Homilias de responsáveis diocesanos deixaram alertas

Lisboa, 01 jun 2018 (Ecclesia) – A celebração da solenidade do Corpo de Deus, esta quinta-feira, ficou marcada por mensagens em defesa da vida e da transformação social, nas várias dioceses portuguesas.

“A Igreja deseja e luta diariamente por um projecto de renovação do mundo e da sociedade. É em grupo que reconhecemos o valor da vida como algo que não nos pertence. Ela deve ter dignidade em todos momentos, particularmente na fase terminal. Importa trabalhar para que todos os portugueses tenham um final de vida natural e com dignidade, onde não faltam todos os cuidados que a medicina e a psicologia hoje nos oferecem”, disse em Braga D. Jorge Ortiga, arcebispo primaz, poucos dias depois do ‘chumbo’ do Parlamento à despenalização da eutanásia.

Em Lisboa, D. Manuel Clemente, cardeal-patriarca, sustentou que os cristãos devem ser sinal de esperança para o mundo.

“É uma imensa graça e uma grande responsabilidade.
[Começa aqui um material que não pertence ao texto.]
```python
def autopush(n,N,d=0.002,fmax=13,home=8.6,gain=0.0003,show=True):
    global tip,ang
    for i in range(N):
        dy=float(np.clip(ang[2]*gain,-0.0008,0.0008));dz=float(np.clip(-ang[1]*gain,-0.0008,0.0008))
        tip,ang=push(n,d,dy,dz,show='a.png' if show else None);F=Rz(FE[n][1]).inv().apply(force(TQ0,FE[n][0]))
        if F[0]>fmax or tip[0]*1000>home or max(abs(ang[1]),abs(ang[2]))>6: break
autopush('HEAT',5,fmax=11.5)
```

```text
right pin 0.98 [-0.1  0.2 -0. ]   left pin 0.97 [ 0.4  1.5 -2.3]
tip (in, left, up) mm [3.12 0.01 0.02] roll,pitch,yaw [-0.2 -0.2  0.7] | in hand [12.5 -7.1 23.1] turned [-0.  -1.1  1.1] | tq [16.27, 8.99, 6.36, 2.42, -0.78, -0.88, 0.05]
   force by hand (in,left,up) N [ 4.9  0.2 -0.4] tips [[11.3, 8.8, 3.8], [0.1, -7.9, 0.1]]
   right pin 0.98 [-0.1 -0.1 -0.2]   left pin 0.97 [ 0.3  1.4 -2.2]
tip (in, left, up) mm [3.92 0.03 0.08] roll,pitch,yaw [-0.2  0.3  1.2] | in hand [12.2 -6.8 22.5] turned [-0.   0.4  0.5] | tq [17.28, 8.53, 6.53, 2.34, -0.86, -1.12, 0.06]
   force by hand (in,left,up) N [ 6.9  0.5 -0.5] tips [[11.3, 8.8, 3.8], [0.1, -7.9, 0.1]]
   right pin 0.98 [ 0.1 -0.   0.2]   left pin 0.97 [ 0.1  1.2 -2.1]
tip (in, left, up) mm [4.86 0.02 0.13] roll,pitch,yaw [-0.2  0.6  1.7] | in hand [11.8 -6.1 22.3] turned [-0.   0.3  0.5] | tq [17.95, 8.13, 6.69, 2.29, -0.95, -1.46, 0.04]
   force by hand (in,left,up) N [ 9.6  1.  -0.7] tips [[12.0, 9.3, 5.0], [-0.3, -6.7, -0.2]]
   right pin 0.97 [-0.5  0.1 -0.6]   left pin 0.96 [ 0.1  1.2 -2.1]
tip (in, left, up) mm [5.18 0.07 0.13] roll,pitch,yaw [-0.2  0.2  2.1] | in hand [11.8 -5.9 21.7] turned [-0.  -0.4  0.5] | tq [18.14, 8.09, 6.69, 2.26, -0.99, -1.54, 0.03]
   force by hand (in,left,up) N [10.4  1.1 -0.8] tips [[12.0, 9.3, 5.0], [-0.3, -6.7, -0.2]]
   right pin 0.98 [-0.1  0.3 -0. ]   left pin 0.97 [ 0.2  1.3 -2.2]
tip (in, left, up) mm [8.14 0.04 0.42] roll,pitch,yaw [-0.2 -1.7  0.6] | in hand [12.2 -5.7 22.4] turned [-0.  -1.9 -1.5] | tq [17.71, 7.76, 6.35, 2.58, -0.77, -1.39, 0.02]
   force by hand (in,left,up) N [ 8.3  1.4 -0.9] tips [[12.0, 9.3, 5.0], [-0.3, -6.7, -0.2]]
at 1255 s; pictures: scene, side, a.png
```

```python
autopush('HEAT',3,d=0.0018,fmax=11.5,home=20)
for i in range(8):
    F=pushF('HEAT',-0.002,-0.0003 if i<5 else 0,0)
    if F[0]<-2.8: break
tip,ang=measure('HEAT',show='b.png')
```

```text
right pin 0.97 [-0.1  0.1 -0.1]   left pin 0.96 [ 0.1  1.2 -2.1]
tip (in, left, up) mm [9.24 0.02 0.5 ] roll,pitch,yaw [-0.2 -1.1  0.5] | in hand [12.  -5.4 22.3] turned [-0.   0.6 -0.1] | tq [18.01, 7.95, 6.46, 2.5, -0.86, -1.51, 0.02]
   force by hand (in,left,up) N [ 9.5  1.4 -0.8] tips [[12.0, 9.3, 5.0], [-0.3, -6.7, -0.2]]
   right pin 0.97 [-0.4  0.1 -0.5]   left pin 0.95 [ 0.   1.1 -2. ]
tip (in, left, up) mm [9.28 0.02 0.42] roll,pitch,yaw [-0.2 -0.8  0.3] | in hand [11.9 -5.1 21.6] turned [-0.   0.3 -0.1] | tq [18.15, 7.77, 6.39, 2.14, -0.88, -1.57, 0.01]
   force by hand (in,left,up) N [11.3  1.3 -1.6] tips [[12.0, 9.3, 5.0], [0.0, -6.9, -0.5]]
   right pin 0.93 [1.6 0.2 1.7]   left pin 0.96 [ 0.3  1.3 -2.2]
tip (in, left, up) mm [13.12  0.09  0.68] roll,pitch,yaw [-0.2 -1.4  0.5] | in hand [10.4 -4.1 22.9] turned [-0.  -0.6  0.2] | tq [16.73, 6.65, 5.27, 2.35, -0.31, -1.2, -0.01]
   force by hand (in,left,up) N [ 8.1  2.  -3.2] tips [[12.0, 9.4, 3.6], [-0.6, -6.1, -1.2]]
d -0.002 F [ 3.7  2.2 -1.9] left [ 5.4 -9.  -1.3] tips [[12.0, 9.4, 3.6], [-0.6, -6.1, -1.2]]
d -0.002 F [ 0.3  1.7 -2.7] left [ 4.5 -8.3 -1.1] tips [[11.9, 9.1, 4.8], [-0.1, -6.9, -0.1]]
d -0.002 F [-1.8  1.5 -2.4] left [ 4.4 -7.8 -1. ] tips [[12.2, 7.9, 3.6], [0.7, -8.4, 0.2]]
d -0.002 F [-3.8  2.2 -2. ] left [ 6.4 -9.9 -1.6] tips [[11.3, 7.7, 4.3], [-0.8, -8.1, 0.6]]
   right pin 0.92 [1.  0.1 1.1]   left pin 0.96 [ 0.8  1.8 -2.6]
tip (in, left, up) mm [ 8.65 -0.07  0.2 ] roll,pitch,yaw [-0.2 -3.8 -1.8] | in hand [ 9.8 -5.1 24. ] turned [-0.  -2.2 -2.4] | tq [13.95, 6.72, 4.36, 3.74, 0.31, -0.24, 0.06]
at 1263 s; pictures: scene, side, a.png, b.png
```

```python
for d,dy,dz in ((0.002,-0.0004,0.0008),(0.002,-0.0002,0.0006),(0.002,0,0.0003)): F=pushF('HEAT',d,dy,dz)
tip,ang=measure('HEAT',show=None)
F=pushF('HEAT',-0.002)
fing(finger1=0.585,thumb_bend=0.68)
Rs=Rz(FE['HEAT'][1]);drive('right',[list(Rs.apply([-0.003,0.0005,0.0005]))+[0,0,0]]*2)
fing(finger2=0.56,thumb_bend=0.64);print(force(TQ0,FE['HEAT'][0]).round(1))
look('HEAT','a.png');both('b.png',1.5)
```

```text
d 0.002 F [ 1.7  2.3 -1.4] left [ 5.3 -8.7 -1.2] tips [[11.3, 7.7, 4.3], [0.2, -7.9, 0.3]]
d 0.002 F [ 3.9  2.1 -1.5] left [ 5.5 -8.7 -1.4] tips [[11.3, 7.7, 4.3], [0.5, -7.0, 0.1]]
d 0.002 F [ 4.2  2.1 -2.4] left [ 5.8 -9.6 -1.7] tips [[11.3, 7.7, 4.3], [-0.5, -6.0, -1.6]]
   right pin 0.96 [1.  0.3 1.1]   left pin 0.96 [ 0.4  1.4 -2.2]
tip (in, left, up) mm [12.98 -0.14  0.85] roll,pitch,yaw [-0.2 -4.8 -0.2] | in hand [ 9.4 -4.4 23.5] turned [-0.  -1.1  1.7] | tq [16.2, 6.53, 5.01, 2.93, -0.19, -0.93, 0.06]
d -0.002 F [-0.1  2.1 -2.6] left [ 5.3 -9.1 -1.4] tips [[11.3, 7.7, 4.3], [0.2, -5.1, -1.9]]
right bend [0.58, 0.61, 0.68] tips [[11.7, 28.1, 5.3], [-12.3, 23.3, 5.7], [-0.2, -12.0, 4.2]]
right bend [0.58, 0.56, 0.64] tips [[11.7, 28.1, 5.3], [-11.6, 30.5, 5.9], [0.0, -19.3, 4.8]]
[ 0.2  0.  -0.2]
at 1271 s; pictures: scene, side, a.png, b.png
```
Somos sinal vivo da sua presença ressuscitada e ressuscitadora no mundo que é o nosso e que, também por nós, é o seu”, referiu, na Sé de Lisboa; as ruas da cidade acolheram, depois, a tradicional procissão com o Santíssimo Sacramento.

Mais a norte, D. Manuel Linda, bispo do Porto, exortou os fiéis para a centralidade da Eucaristia na fé cristã, que “impulsiona novas formas de vida e novas formas coletivas de procura”.

“A nossa sociedade tem fortes débitos de esperança”, advertiu.

Já o bispo do Funchal, D. António Carrilho, propôs uma maior atenção aos doentes, “nas suas casas ou nos hospitais”, aos pobres, aos que precisam de “uma presença amiga ou palavra de conforto”, aos presos, às famílias com maiores problemas, os idosos, os jovens e as crianças.

“Cristo a todos atrai e abraça no Seu amor, especialmente os mais frágeis”, declarou.

D. Virgílio Antunes, bispo de Coimbra, recordou a importância da participação na Missa dominical: “Ao longo dos séculos e ainda hoje, a participação na Eucaristia dominical constitui um momento essencial da manifestação e preservação da identidade cristã. Não há Igreja sem Eucaristia e não se pode ser cristão sem se celebrar a Eucaristia, esse único mistério da comunhão de Deus connosco, de nós com Deus e uns com os outros”.

Em Santarém, D. José Traquina disse que “a Eucaristia é fonte de renovação”.

“Refaz-nos na comunhão com Cristo, na mesma Aliança de Amor; refaz-nos na missão que o Senhor nos confia na sua Igreja, no seio da família, no voluntariado, na dedicação de maior perfeição no trabalho que tivermos de realizar. Não esquecemos que é nesta fonte de vida que se alimentam espiritualmente todos os religiosos e religiosas, os matrimoniados e aqueles que se dedicam a cuidar dos pobres”, disse.